The twelve LED devices 210 are arranged in a line on the surface of the substrate 205 at a predetermined interval in the X-axis direction with optic axes parallel to the Z-axis direction, and are electrically connected to the substrate 205.
Also, the substrate 205 is electrically connected to a part of the internal wiring cable 106 extending from the connector 104, and a drive current from the power supply (not shown) is supplied to each LED device 210. When the drive current is supplied to each LED device 210, an amount of UV light (for example, wavelength 365 nm) corresponding to the drive current is emitted from each LED device 210, and UV light in line shape parallel to the X-axis direction is emitted from the light source unit 200.
As shown in FIGS. 1 and 2, in this embodiment, a reflection member 108 is installed between the light source unit 200 and the window 105. The reflection member 108 has four mirror surfaces 108 a, 108 b, 108 c and 108 d arranged to surround the light path of the twelve LED devices 210. Each mirror surface 108 a, 108 b, 108 c and 108 d spreads outward in the emission direction of UV light (i.e., Z-axis direction), and thereby, regulates the light path of UV light emitted at a predetermined divergence angle from each LED device 210, and guides a predetermined intensity of UV light to be illuminated onto a desired illumination area approximately vertically. Also, UV light guided by the reflection member 108 is emitted from the light illuminating apparatus 1 through the window 105. Also, the drive current supplied to each LED device 210 is tuned to allow each LED device 210 of this embodiment to emit an approximately uniform amount of UV light, and UV light in line shape emitted from the light source unit 200 has an approximately uniform light distribution in the X-axis direction.
The heat radiation member 400 is a member which radiates heat generated from the light source unit 200. The heat radiation member 400 of this embodiment is fixed to the support plate 107 such that one end part of the heat radiation member 400 comes into contact with the other end surface of the support plate 107 (a surface facing the top of the case 100), and includes a heat pipe 410 (heat transfer means) to transfer heat generated from each LED device 210, and a heat sink 430 (heat radiation means) composed of a plurality of heat radiation fins 430 a fixed to the heat pipe 410 such that the heat radiation fins 430 a are in close contact with the heat pipe 410 (FIGS. 2(a) and (b)).
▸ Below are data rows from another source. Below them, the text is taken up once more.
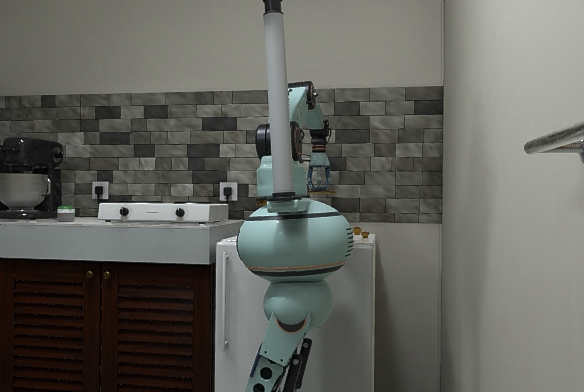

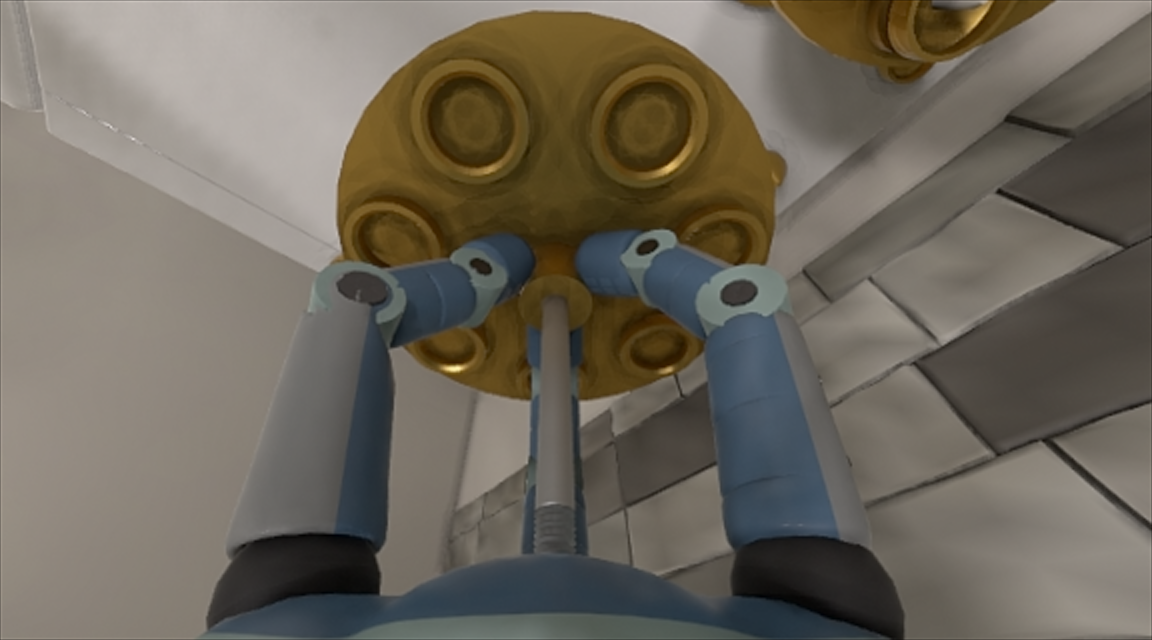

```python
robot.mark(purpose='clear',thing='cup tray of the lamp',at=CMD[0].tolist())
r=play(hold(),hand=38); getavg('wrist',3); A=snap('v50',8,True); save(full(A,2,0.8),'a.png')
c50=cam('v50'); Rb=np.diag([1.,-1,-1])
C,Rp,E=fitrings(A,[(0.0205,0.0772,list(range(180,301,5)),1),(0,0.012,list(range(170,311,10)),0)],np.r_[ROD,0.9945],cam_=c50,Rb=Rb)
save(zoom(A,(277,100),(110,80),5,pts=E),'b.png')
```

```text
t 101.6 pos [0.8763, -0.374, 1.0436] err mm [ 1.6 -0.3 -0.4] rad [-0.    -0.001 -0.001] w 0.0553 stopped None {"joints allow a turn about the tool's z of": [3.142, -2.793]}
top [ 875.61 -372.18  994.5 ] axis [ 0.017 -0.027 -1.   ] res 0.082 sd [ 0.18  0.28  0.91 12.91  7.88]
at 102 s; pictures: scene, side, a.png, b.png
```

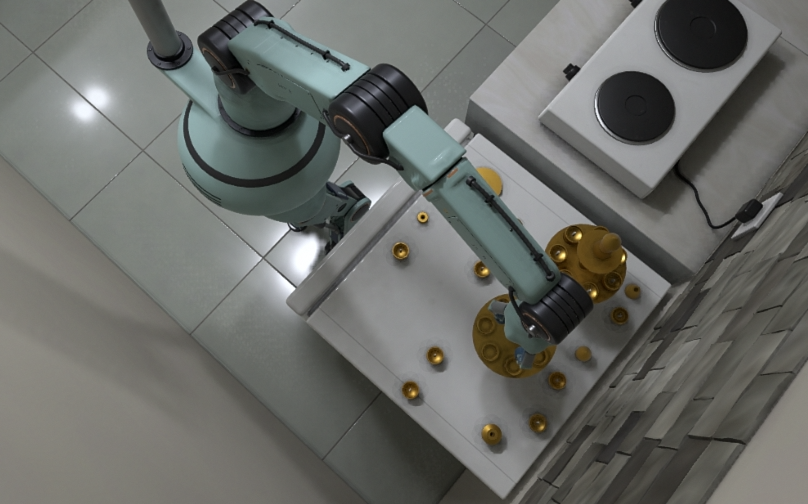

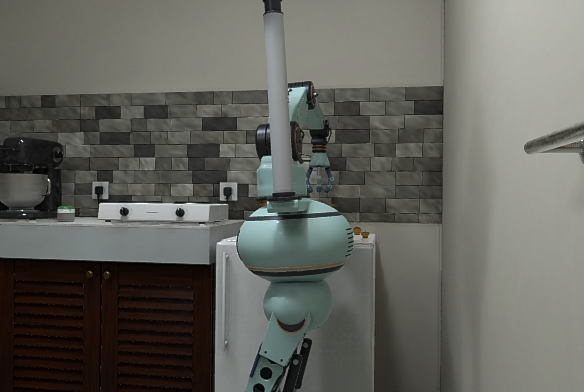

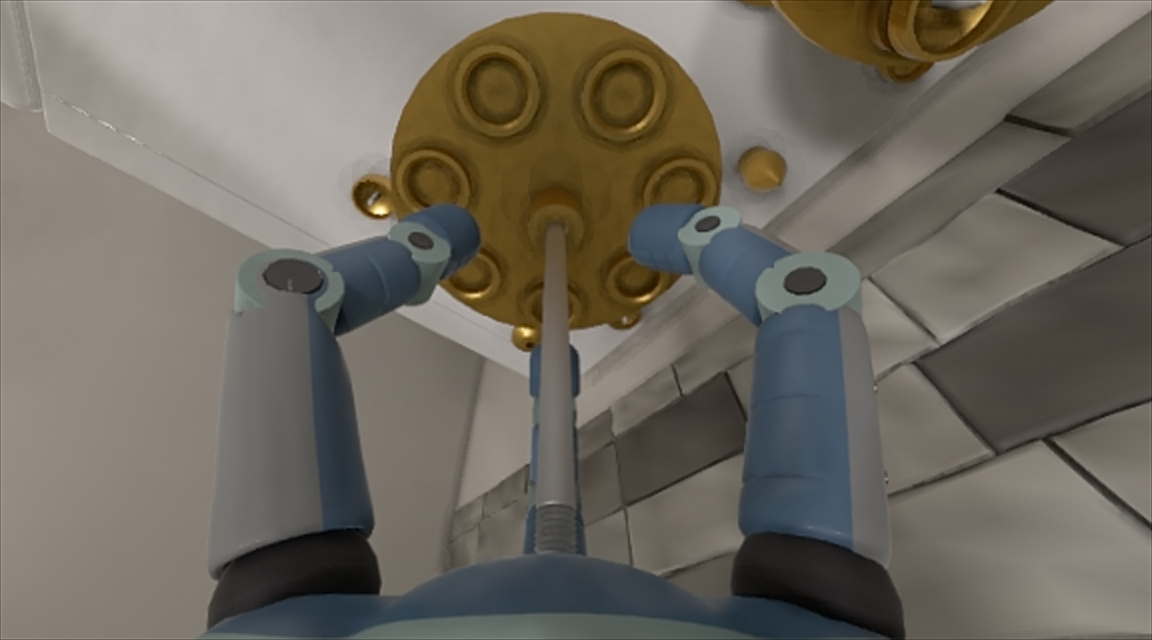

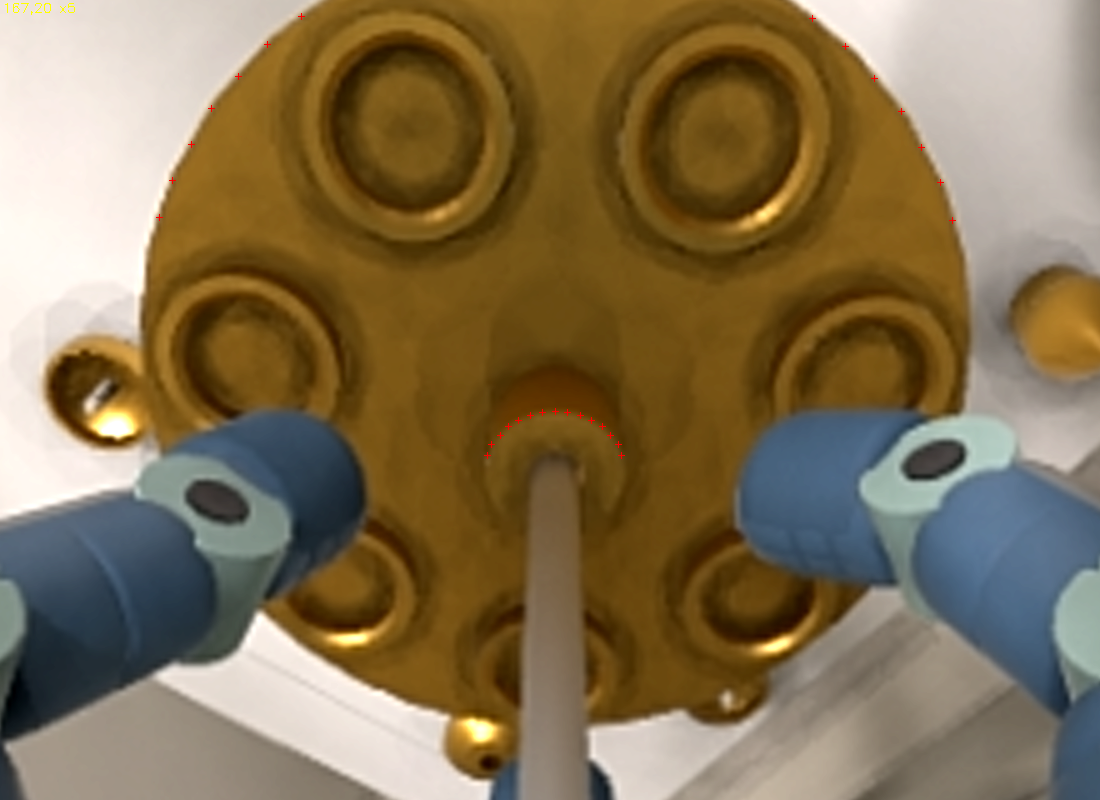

The heat pipe 410 is a plate-shaped member of metal (e.g., metals such as copper, aluminum, iron, and magnesium, or alloys thereof) having an internal space (not shown in FIG. 2) filled with a working fluid (e.g., water, alcohol, and ammonia) and sealed under reduced pressure. As shown in FIG. 2(b), the heat pipe 410 of this embodiment is bent in the shape of letter L in cross section such that a substrate 205 side end part conforms to the other surface of the support plate 107, and has a planar part 410 a parallel to the X-Z planes and a bent part 410 b parallel to the X-Y planes. The bent part 410 b is fixed on the other surface of the support plate 107 by a fastener or adhesive (not shown) such that the bent part 410 b is in contact with the other surface of the support plate 107, and is thermally coupled with the substrate 205.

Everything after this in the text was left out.